If Biswa, along with Kanan Gill, shot to fame with Pretentious Movie Reviews, a parody review format, then Urooj and Sumukhi got noticed in the sketches they were a part of.

Youtube

Today, Indian stand-up is entwined with the internet. There’s a certain sense of security knowing how democratic YouTube and its metrics of virality is for a comic to market themselves. For the first time, your success wasn’t dependent on who backed you, how much money you could spare to promote yourself, or how sleek your video looked. You could be a pixelated blob on screen and if your bit was funny enough, it would still be shared. In a way, YouTube freed the barriers of class and geographical demographics when it came to consuming stand-up comedy. It explains why Indian stand-up went from catering to a largely urban audience to effortlessly penetrating metros.

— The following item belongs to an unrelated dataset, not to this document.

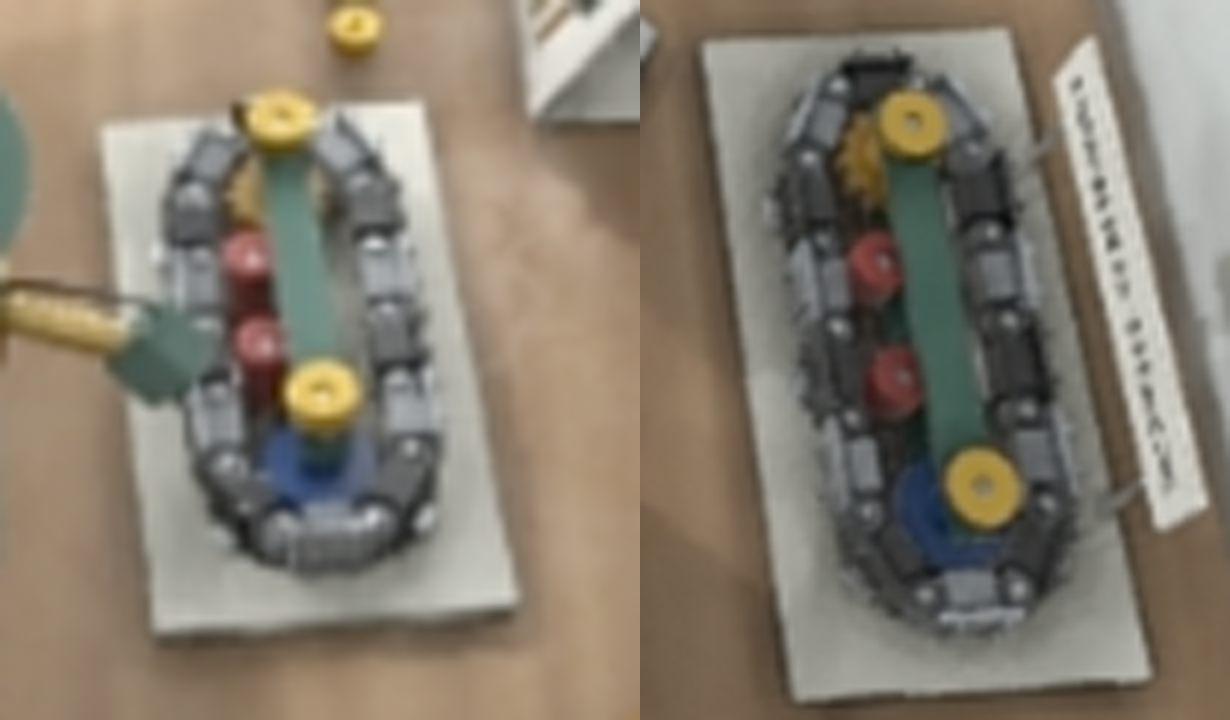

To say that stand-up is thriving in India would be too simple. Despite a flourishing scene replete with innumerable open mics, comedy festivals, and deals for stand-up specials, there are still only a handful who are being able to sustain themselves without having a side hustle. But what we know for certain is that there is a demand for laughter in India now more than ever. The coming decade could possibly hold a more concrete answer for how effective the Indian comedy scene will be as a career. For now though, it makes for a pretty solid Thursday night plan.